March 21, 2013 | Unregistered Commenterstephan geras
What used to be called Philanthropy, or Social Activism, which always had a large creative input, with journals and performances, costumes, depictions, buildings, and manifestos, and was practiced by regular people, even poor people, not just the rich - is now being called Social Practice Art by people with MFAs. I feel this is Special Snowflakism. Trying to say "Look At Me!" while I help poor people. I don't question whether it's art or not. For me the question, as it is for all aesthetic hybridizations: "Something" + "Art" - is it good "Something"? is it good "Art"? because the mediocre stuff isn't cherished or protected, it doesn't last, and when our civilization leaves only the ephemeral behind, then who we are won't be understood or appreciated or criticized. We won't be regarded. And we should be regarded - if only for what sort of people help or destroy the earth and other people.
March 24, 2013 | Unregistered CommenterScott Bodenheimer
Did you ever consider that a monotonous focus on "social justice" might limit your art?
Do you think that you are being brave, "transgressive", and radical with your art?
Do you understand that mindlessly parroting the beliefs of your peers, teachers, advisers, and the entire art "community" is in fact neither brave, transgressive, or radical?
Do you think that there is stodgy bourgeois that must be shocked out of their complacency, and you are just the artist to do it?
Do you think you deserve a government grant?
Do you think that people who object to paying for art they don't like are philistines?
What if they called themselves a "community"?
March 28, 2013 | Unregistered CommenterSteve



http://www.brokencitylab.org/neighbourhood-spaces-overview/ links to a funded artist's residency in Windsor, Ontario for 'socially-engaged' work.
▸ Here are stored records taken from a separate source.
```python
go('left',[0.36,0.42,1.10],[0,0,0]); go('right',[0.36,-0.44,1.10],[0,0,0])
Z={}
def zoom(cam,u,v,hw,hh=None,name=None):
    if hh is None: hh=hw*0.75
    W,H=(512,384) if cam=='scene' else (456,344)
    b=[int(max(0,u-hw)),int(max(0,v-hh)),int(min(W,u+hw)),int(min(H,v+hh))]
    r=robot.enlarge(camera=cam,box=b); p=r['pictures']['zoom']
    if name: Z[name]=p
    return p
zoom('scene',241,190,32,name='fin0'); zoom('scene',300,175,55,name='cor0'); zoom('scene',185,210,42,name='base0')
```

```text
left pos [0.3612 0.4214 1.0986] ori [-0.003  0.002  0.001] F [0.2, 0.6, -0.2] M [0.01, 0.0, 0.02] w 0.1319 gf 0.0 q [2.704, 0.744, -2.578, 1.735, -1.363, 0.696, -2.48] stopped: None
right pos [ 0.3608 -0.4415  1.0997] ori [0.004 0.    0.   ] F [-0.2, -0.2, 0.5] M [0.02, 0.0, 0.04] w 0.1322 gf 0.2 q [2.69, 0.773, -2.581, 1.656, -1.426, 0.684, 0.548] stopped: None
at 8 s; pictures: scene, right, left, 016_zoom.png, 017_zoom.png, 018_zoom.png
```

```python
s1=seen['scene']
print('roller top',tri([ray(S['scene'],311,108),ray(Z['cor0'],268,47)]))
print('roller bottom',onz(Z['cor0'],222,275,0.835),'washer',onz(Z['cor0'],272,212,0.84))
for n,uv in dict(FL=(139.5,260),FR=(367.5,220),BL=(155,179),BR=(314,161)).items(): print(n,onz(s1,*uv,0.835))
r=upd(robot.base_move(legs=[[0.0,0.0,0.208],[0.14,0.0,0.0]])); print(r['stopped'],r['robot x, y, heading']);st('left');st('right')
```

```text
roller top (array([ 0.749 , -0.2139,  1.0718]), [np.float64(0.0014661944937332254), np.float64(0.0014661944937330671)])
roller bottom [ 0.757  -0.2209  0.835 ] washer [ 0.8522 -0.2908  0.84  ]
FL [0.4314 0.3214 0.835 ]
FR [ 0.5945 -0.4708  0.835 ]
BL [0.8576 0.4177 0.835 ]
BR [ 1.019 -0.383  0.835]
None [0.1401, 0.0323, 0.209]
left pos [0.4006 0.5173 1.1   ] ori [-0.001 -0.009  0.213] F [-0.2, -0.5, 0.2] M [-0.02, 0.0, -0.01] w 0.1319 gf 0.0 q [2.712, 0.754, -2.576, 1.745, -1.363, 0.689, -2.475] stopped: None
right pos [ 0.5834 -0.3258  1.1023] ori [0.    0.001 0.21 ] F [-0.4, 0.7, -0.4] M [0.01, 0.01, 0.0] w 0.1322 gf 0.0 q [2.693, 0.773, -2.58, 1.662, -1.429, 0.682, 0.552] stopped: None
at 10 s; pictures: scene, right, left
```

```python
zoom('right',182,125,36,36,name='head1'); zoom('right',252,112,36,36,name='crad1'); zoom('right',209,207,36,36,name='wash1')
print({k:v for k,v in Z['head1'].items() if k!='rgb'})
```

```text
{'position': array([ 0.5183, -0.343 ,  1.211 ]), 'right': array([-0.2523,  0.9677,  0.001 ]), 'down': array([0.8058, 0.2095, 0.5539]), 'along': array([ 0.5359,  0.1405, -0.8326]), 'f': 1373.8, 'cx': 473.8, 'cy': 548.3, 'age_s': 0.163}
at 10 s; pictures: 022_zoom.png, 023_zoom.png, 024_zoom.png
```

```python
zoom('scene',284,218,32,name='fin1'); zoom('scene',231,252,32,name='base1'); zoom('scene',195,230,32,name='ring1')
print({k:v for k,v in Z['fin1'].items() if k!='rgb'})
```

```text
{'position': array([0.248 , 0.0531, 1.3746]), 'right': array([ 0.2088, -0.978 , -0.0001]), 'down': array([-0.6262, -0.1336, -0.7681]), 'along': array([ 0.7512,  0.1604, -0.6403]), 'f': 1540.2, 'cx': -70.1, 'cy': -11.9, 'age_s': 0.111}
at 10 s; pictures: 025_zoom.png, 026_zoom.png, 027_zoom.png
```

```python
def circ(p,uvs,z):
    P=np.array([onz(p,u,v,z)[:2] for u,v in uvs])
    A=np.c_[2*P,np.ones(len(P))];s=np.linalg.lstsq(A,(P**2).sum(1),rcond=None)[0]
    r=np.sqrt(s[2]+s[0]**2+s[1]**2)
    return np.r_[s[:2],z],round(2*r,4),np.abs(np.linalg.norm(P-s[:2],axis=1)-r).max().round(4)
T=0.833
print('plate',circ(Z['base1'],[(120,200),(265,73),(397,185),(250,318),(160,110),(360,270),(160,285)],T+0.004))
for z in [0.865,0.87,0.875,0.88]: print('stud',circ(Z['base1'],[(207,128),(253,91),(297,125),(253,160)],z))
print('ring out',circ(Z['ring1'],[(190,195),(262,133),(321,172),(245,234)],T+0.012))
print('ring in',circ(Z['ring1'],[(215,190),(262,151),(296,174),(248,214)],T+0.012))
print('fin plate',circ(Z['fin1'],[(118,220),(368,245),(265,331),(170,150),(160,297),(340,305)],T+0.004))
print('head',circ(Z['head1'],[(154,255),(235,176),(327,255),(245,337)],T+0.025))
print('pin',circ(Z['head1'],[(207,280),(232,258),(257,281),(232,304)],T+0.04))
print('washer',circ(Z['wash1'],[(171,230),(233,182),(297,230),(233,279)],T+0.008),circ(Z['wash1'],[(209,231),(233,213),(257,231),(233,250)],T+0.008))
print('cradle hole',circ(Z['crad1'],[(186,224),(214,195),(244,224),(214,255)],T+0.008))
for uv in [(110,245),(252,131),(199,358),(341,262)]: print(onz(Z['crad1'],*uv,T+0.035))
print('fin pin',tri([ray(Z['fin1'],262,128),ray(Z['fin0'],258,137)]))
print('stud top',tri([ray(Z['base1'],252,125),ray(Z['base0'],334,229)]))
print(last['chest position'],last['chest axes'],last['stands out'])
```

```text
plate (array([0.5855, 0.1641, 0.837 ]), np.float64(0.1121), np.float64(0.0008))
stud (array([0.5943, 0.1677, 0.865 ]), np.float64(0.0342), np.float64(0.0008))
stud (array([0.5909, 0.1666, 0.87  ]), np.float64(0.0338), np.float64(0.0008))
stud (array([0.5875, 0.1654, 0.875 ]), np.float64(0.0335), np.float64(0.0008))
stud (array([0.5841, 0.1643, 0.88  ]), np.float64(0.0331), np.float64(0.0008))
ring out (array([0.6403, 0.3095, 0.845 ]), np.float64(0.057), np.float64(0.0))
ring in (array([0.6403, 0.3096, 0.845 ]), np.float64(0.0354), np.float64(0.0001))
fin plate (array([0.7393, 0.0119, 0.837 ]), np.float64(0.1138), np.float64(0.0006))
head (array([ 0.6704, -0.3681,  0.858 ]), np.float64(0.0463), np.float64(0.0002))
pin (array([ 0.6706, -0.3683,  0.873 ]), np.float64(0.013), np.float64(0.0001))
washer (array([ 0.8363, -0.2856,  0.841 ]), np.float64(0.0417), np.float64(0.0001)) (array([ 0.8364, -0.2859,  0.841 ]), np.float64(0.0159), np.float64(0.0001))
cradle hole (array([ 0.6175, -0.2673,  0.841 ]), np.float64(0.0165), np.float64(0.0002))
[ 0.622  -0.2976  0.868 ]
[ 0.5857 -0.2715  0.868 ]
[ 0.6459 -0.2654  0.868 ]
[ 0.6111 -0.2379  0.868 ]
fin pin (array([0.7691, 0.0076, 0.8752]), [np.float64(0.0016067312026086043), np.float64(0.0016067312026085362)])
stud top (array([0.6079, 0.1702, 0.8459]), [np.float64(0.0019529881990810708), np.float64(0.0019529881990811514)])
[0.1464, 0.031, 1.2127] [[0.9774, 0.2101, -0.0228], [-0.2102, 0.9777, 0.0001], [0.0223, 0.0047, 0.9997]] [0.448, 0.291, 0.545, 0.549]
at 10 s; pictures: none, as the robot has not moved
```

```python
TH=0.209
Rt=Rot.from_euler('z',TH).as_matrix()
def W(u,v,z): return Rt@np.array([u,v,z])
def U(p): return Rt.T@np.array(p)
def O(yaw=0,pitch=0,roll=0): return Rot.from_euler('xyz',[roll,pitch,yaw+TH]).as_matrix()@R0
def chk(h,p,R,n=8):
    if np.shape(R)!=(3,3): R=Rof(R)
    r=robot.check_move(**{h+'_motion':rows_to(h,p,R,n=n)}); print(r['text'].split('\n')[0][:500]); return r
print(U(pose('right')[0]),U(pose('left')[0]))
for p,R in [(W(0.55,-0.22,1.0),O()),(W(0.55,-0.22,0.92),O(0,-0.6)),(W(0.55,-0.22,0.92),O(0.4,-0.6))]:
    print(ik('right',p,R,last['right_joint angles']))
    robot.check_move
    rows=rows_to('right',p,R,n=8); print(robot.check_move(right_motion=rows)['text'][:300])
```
Though it might not state it overtly this is, essentially, what the St. Louis Sustainable Land Lab Competition is about as well.

At the end of it all I come back to some of my basic questions for any kind of project involvement: What is the goal/product for the end user? Does it serve the people intended to be served by the project? If it only serves the artist it becomes a PR/profit center - the same way retail architecture is can never rise to the level of art - because it does not serve the end user but the retailer whose primary objective is to get you to open your wallet.